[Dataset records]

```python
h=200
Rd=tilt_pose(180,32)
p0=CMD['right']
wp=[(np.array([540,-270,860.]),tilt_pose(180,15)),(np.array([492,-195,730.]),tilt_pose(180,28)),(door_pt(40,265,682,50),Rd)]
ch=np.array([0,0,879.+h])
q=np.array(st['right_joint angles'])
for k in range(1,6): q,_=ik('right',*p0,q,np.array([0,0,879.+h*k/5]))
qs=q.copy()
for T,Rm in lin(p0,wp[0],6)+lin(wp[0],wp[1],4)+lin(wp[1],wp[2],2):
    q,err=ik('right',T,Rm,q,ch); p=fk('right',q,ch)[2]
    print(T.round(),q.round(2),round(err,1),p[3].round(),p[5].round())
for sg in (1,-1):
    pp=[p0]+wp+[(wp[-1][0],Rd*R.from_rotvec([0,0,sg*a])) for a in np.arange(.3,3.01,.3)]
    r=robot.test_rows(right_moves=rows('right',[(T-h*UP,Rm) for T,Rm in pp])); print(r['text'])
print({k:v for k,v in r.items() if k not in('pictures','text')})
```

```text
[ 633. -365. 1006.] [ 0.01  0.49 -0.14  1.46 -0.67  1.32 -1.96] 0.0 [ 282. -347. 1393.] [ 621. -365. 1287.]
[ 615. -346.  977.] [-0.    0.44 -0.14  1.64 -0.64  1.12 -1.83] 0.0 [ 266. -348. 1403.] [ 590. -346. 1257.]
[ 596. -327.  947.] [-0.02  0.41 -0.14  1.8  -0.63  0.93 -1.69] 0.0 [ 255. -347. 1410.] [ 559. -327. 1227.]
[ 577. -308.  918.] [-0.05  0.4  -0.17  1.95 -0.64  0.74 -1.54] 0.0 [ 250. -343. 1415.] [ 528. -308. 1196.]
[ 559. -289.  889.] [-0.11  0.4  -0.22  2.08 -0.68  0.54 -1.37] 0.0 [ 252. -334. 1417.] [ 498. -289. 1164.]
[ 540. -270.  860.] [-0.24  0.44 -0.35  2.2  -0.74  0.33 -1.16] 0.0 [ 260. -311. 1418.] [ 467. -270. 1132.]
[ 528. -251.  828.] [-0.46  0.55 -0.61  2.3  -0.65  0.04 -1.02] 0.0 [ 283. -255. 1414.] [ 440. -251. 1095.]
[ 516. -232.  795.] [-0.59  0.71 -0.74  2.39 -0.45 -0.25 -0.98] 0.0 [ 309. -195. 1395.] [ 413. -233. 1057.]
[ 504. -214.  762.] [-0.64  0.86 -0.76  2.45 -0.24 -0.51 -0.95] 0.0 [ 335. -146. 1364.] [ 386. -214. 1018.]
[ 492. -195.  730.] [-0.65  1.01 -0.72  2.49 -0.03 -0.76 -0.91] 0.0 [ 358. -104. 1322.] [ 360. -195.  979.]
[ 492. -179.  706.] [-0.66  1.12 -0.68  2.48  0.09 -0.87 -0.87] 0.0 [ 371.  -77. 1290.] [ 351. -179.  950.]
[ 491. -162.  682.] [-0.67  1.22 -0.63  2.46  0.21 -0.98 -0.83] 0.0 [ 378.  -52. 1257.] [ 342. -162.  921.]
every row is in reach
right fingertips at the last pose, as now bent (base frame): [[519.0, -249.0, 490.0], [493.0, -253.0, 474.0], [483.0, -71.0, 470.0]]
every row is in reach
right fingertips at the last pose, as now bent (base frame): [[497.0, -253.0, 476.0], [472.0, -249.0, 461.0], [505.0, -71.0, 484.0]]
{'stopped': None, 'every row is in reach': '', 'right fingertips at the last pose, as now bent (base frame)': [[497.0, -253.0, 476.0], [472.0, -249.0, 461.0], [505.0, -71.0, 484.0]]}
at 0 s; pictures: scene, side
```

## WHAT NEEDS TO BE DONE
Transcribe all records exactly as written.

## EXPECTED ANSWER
```python
h=200
Rd=tilt_pose(180,32)
p0=CMD['right']
wp=[(np.array([540,-270,860.]),tilt_pose(180,15)),(np.array([492,-195,730.]),tilt_pose(180,28)),(door_pt(40,265,682,50),Rd)]
ch=np.array([0,0,879.+h])
q=np.array(st['right_joint angles'])
for k in range(1,6): q,_=ik('right',*p0,q,np.array([0,0,879.+h*k/5]))
qs=q.copy()
for T,Rm in lin(p0,wp[0],6)+lin(wp[0],wp[1],4)+lin(wp[1],wp[2],2):
    q,err=ik('right',T,Rm,q,ch); p=fk('right',q,ch)[2]
    print(T.round(),q.round(2),round(err,1),p[3].round(),p[5].round())
for sg in (1,-1):
    pp=[p0]+wp+[(wp[-1][0],Rd*R.from_rotvec([0,0,sg*a])) for a in np.arange(.3,3.01,.3)]
    r=robot.test_rows(right_moves=rows('right',[(T-h*UP,Rm) for T,Rm in pp])); print(r['text'])
print({k:v for k,v in r.items() if k not in('pictures','text')})
```

```text
[ 633. -365. 1006.] [ 0.01  0.49 -0.14  1.46 -0.67  1.32 -1.96] 0.0 [ 282. -347. 1393.] [ 621. -365. 1287.]
[ 615. -346.  977.] [-0.    0.44 -0.14  1.64 -0.64  1.12 -1.83] 0.0 [ 266. -348. 1403.] [ 590. -346. 1257.]
[ 596. -327.  947.] [-0.02  0.41 -0.14  1.8  -0.63  0.93 -1.69] 0.0 [ 255. -347. 1410.] [ 559. -327. 1227.]
[ 577. -308.  918.] [-0.05  0.4  -0.17  1.95 -0.64  0.74 -1.54] 0.0 [ 250. -343. 1415.] [ 528. -308. 1196.]
[ 559. -289.  889.] [-0.11  0.4  -0.22  2.08 -0.68  0.54 -1.37] 0.0 [ 252. -334. 1417.] [ 498. -289. 1164.]
[ 540. -270.  860.] [-0.24  0.44 -0.35  2.2  -0.74  0.33 -1.16] 0.0 [ 260. -311. 1418.] [ 467. -270. 1132.]
[ 528. -251.  828.] [-0.46  0.55 -0.61  2.3  -0.65  0.04 -1.02] 0.0 [ 283. -255. 1414.] [ 440. -251. 1095.]
[ 516. -232.  795.] [-0.59  0.71 -0.74  2.39 -0.45 -0.25 -0.98] 0.0 [ 309. -195. 1395.] [ 413. -233. 1057.]
[ 504. -214.  762.] [-0.64  0.86 -0.76  2.45 -0.24 -0.51 -0.95] 0.0 [ 335. -146. 1364.] [ 386. -214. 1018.]
[ 492. -195.  730.] [-0.65  1.01 -0.72  2.49 -0.03 -0.76 -0.91] 0.0 [ 358. -104. 1322.] [ 360. -195.  979.]
[ 492. -179.  706.] [-0.66  1.12 -0.68  2.48  0.09 -0.87 -0.87] 0.0 [ 371.  -77. 1290.] [ 351. -179.  950.]
[ 491. -162.  682.] [-0.67  1.22 -0.63  2.46  0.21 -0.98 -0.83] 0.0 [ 378.  -52. 1257.] [ 342. -162.  921.]
every row is in reach
right fingertips at the last pose, as now bent (base frame): [[519.0, -249.0, 490.0], [493.0, -253.0, 474.0], [483.0, -71.0, 470.0]]
every row is in reach
right fingertips at the last pose, as now bent (base frame): [[497.0, -253.0, 476.0], [472.0, -249.0, 461.0], [505.0, -71.0, 484.0]]
{'stopped': None, 'every row is in reach': '', 'right fingertips at the last pose, as now bent (base frame)': [[497.0, -253.0, 476.0], [472.0, -249.0, 461.0], [505.0, -71.0, 484.0]]}
at 0 s; pictures: scene, side
```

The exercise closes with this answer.